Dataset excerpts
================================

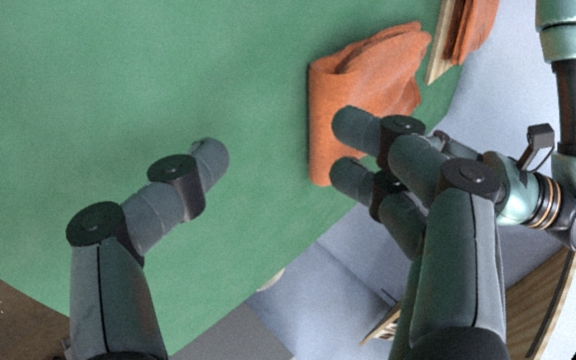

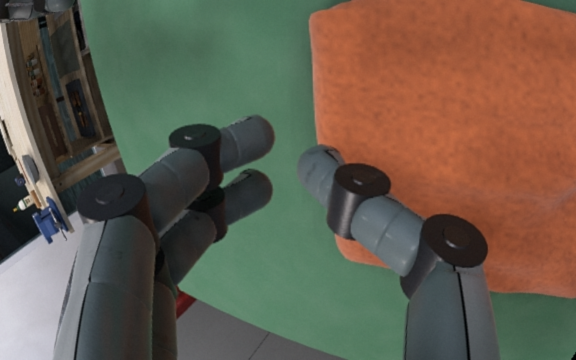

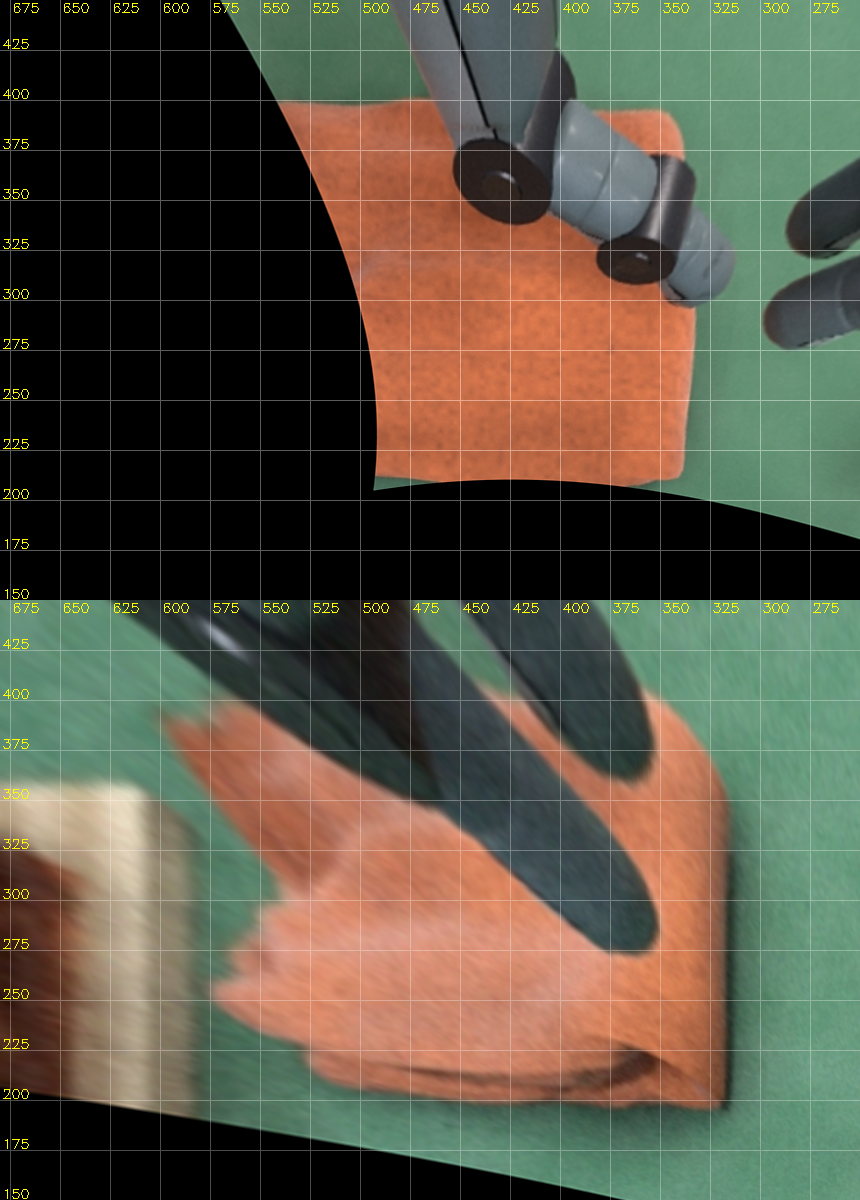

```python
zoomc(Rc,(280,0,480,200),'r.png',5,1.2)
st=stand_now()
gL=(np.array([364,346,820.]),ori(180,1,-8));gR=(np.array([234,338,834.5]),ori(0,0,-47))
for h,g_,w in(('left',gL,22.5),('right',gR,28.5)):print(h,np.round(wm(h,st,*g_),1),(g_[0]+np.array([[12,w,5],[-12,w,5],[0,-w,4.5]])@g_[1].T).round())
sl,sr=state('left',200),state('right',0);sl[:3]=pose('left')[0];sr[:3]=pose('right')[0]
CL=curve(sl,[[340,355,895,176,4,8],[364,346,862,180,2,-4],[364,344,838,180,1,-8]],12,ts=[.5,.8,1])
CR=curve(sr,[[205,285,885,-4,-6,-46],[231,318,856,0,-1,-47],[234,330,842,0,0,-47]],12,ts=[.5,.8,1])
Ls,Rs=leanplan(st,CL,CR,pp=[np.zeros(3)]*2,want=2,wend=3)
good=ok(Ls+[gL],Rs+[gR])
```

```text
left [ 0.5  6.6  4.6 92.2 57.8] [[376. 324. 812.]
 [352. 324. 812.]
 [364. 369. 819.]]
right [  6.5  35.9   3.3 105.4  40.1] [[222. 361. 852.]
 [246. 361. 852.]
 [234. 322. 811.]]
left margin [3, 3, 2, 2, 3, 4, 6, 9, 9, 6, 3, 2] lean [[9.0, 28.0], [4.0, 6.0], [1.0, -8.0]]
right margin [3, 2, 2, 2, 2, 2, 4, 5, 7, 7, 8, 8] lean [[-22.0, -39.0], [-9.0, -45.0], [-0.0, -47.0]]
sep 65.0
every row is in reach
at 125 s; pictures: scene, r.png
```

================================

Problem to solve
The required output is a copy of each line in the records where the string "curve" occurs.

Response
CL=curve(sl,[[340,355,895,176,4,8],[364,346,862,180,2,-4],[364,344,838,180,1,-8]],12,ts=[.5,.8,1])
CR=curve(sr,[[205,285,885,-4,-6,-46],[231,318,856,0,-1,-47],[234,330,842,0,0,-47]],12,ts=[.5,.8,1])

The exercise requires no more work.